The recent decision of the Ontario Superior Court in Butera v. Mitsubishi features a number of interesting points, not the least of which involves the importance of doing one’s homework before opening a new automobile franchise. From a legal perspective, the case is interesting because it highlights the difficulty in pinning liability for negligent misrepresentation on a manufacturer entering a new market.
In 2002, Mr Butera, a young lawyer working in St. Catharines, applied to Mitsubishi Canada for a Mitsubishi dealership which he wished to open in Niagara Falls. In the proforma sales forecasts that he included with his application, he forecast that he would sell 180 new and 120 used vehicles in his first year of operation and 350 new and 125 used vehicles in an average year.
Ultimately, he signed a Dealer Agreement with Mitsubishi and opened for business.
By 2005, less than three years later, he claimed that his losses to date were about $500,000 and growing. His dealership stopped selling cars in October, 2005, but maintained a service business. It stopped carrying on business altogether in late 2007.
His sales figures were nowhere near his forecasts. In 2002, he sold 14 new vehicles. He sold 127 in 2003, 100 in 2004 and 29 in 2005.
After closing, he sued various Mitsubishi entities for damages arising out of alleged misrepresentations which he claimed had induced him to enter into the Dealer Agreement.
Mitsubishi had disclosed its sales levels in the United States and made comments about greatly expanded sales of their cars in the United States and Canada. Mr. Butera claimed that the statements were flawed and misleading because they did not distinguish between fleet sales and actual sales. He also claimed that many US sales resulted from a promotion to customers involving favourable credit terms (zero down payment, zero interest and zero payments for one year). He insisted that all of these statements misled him into entering into the transaction as a result of which he and his companies lost over $3 million.
On a factual basis, the Court found against Mr. Butera on a number of important points.
Firstly, the Court was satisfied that there was no evidence the statements presented to him of actual US sales were false.
Secondly, the Court found that Mr. Butera knew or should have known of the distinction between fleet and customer sales and bore the burden of making further inquiry if he felt that it was important.
Finally, the Court determined that less than 1% of total sales of Mitsubishi cars in the United States during the relevant period were sold under the zero, zero, zero financing program.
The important legal issue of the impact of a possible misrepresentation by Mitsubishi as to projected sales was determined with reference to a clause in the Dealer Agreement usually referred to in legal circles as an “entire agreement” clause.
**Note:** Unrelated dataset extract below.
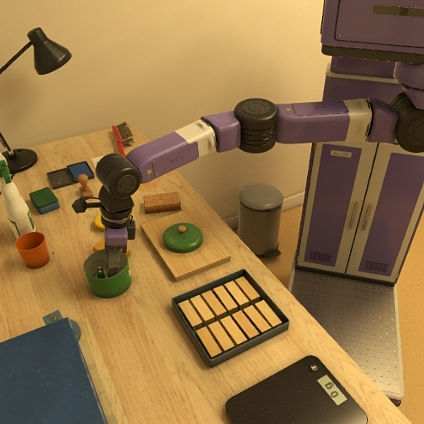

This provision, which is now almost universal in these types of cases, specifically provided that the written agreement constituted the entire agreement between the parties and superseded any and all prior written or oral agreements or understandings. This particular clause even provided that:
“Dealer agrees that any oral statements of any MMSCAN personnel shall be of no force or effect and that Dealer has not relied on any such oral statements in entering into this Agreement.”
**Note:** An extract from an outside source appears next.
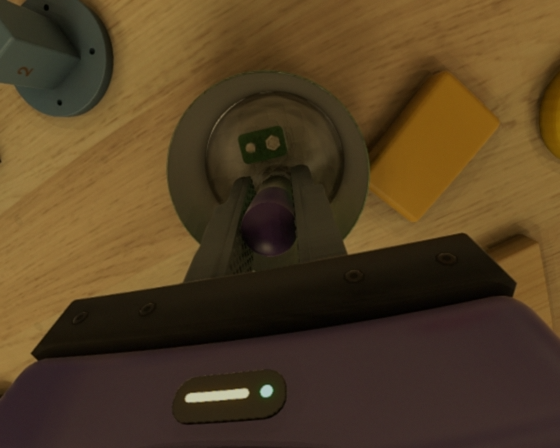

The Court found that this clause directly impacted the heart of Mr. Butera’s claim, which was that Mitsubishi misrepresented the future prospects of sales of its cars in Canada based on its past performance in the United States. As a result of the entire agreement clause, the Court found that this was not a viable argument even if Mitsubishi’s representatives had made misrepresentations.
There is another aspect of the case relating to the alleged misrepresentations which is worth noting.
In law, a misrepresentation can only form the basis of a claim if it is a statement relating to an existing and ascertainable fact. Statements about prospective sales or other future events are regarded by the Court merely as expressions of opinion about the future. If a vendor provides a forecast and the forecast results are not achieved, the forecast will not constitute an untrue statement of a material fact as a matter of law. It probably will not constitute a misrepresentation giving rise to liability. If the vendor negligently misrepresents existing facts, that may be a different story – unless an entire agreement clause applies. But even an entire agreement clause won’t shield a vendor from an outright lie.
This case highlights the following points:
- When a manufacturer provides a forecast as to future results, don’t assume that this will give rise to liability in the event that the forecasts are not met; and
- An entire agreement clause will protect a vendor from liability for negligent misrepresentation.
Mr. Butera was buying into what was essentially a new venture. Had he been buying an existing store and had misrepresentations been made to him about the sales results for the store to date, the result may well have been different if that information had been false. When starting up a new venture, however, extra care should be taken.